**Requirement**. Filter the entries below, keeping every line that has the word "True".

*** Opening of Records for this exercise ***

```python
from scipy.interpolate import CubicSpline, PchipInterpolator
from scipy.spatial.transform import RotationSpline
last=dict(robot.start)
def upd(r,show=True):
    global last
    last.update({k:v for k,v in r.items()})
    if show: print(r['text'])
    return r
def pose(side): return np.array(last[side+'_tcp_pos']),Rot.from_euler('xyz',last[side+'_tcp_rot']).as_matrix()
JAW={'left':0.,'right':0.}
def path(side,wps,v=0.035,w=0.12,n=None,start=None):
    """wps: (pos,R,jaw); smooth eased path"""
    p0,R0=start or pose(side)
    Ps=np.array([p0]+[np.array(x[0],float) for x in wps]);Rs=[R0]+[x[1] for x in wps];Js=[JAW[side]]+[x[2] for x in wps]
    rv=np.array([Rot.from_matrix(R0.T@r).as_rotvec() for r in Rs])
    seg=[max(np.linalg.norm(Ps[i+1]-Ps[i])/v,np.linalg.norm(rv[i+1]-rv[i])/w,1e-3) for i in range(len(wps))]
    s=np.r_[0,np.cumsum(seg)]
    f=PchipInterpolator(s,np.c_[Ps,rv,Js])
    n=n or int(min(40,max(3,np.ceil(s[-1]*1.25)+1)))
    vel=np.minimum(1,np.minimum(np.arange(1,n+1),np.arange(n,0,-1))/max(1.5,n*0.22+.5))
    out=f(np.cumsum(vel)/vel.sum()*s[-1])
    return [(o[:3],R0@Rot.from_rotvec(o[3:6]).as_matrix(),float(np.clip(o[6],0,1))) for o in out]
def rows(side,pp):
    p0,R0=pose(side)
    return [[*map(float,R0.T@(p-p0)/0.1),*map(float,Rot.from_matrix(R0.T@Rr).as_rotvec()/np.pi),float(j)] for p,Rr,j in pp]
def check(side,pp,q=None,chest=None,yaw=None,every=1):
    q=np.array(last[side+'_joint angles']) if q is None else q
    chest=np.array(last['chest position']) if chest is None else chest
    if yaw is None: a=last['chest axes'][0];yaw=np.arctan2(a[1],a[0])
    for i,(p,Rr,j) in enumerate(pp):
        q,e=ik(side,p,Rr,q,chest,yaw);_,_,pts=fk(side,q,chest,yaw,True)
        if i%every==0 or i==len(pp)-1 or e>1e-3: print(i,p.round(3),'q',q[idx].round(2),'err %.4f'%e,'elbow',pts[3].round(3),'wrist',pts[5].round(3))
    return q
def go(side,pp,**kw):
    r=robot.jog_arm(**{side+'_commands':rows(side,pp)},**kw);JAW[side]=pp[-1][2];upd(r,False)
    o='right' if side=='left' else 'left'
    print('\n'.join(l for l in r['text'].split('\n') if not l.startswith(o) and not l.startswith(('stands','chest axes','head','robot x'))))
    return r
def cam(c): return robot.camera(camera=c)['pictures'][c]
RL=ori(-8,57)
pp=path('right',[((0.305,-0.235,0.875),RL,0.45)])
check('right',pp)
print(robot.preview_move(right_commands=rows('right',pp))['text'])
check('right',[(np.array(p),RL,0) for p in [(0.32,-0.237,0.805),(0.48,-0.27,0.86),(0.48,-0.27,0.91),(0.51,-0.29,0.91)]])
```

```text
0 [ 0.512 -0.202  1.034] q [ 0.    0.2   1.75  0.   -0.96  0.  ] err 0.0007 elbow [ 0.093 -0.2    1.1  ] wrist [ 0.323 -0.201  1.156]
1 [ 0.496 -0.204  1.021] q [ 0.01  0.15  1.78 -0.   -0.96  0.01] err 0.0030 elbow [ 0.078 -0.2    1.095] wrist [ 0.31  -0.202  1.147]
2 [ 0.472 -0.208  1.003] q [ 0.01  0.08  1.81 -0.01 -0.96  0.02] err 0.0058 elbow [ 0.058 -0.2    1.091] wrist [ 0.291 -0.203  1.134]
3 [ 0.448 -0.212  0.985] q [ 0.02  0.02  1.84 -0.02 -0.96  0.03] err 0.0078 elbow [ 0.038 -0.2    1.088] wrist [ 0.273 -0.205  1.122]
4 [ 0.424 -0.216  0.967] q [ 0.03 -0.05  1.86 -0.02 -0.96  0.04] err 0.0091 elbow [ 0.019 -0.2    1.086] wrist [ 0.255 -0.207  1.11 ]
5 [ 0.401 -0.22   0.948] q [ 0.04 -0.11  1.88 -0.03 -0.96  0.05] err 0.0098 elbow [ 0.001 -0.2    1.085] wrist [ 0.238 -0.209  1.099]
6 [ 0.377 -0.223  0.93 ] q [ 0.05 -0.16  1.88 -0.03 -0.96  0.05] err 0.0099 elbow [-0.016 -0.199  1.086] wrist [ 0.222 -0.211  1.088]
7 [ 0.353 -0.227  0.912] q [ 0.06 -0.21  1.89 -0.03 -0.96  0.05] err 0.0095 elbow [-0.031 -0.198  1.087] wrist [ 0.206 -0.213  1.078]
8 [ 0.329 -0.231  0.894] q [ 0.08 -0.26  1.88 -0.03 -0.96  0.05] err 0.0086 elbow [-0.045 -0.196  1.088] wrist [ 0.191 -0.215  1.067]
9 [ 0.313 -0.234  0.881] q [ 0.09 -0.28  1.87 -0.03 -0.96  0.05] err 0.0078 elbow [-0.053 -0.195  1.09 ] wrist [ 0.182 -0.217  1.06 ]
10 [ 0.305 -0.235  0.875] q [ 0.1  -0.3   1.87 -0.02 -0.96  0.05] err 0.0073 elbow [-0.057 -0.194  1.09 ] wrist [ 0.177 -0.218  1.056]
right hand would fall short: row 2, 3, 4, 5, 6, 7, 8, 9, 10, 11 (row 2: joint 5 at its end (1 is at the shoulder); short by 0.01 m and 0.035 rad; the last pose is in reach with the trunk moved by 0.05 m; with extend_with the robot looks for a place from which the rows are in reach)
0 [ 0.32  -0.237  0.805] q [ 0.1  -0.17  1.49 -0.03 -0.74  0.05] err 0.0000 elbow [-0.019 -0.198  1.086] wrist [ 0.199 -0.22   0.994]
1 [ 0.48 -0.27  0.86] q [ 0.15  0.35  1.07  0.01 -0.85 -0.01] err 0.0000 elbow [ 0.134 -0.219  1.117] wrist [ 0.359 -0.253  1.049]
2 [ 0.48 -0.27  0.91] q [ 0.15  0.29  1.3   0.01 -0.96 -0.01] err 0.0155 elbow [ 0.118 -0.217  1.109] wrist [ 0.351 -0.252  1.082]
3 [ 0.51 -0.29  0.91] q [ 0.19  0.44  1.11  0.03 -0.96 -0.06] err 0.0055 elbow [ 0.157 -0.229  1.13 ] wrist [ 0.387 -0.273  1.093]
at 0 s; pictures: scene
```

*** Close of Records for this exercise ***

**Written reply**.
def upd(r,show=True):
        q,e=ik(side,p,Rr,q,chest,yaw);_,_,pts=fk(side,q,chest,yaw,True)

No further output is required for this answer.